E’ la cancellazione dell’importanza dei militari nella Resistenza italiana. Sempre “a caldo” (il 13 maggio 1945 al teatro Eliseo) Ferruccio Parri raccontando ai romani la lotta partigiana (tra le grida “Viva gli Alleati!”) esaltava i “molti soldati”. Ma ancora nel 2010 Giorgio Napolitano doveva lamentare che il ruolo dei militari era stato “in passato tenuto in ombra”. Infatti, contro l’amnesia dominante in proposito, i presidenti della Repubblica Pertini, Ciampi e Napolitano si sono adoperati soprattutto per sottolineare come la Resistenza — da Porta san Paolo a Cefalonia — fu fondata dai militari italiani. La cancellazione dei militari è stata enorme e fortemente diseducativa. Si è arrivati alla criminalizzazione di eroici comandanti come nel “caso Mauri”, che venne ingiustamente accusato nel 1975 dal giudice Violante — nel trentennale della Resistenza — di golpismo. Lo stesso comandante partigiano comunista, Pietro Secchia, riconobbe invece l’importanza delle sue brigate: nell’autunno comandava 10mila uomini su un totale di meno di 50mila partigiani.

E la terza?

La terza cancellazione riguarda le forze politiche. A partire dalla strage di Porzus i non comunisti e i non filocomunisti sono espulsi dalla memoria della Resistenza. Socialisti, cattolici e liberali sono estranei alla lotta antifascista.

Quali sono state le conseguenze di queste falsificazioni?

Il risultato è che nel gran celebrare il 25 aprile in realtà tra gli studenti chi conosce i nomi del capo militare e del capo politico della Resistenza? Il generale Raffaele Cadorna che era alla testa del comando unificato delle brigate partigiane e Alfredo Pizzoni che guidava il Cln dell’Alta Italia. Così come le Fosse Ardeatine sono una sorta di “fossa comune” senza identità, a cominciare da quella del colonnello Montezemolo che fu tra i primi a essere incluso nella lista da Kappler in quanto capo militare della lotta clandestina a Roma. Né si ricorda che la liberazione di Milano fu affidata dal Cln alla Guardia di finanza: 407 militari e 23 ufficiali.  

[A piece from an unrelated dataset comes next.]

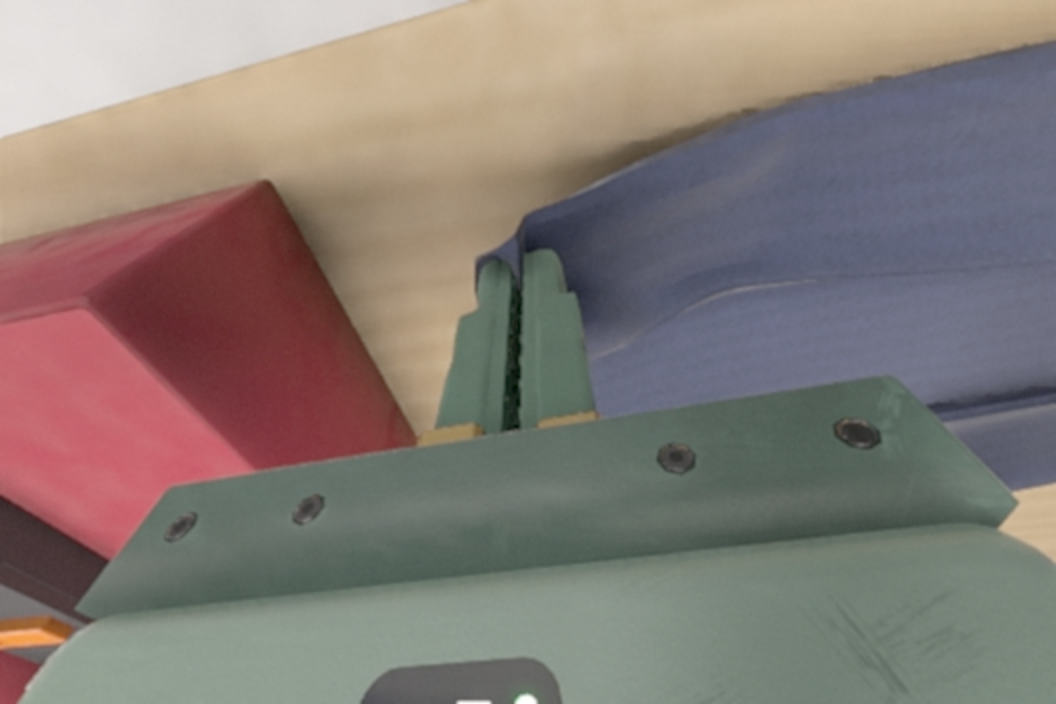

Però non tutta l’Anpi è sulle posizioni della sezione di Roma.

Il presidente dell’Anpi di Milano, Roberto Cenati, ha assunto una posizione molto positiva sulla Brigata ebraica e sul significato della celebrazione della Resistenza. Sarebbe ora che il 25 aprile non venisse usato per giustificare estremismo politico e atti di delinquenza contro soggetti storici dell’antifascismo.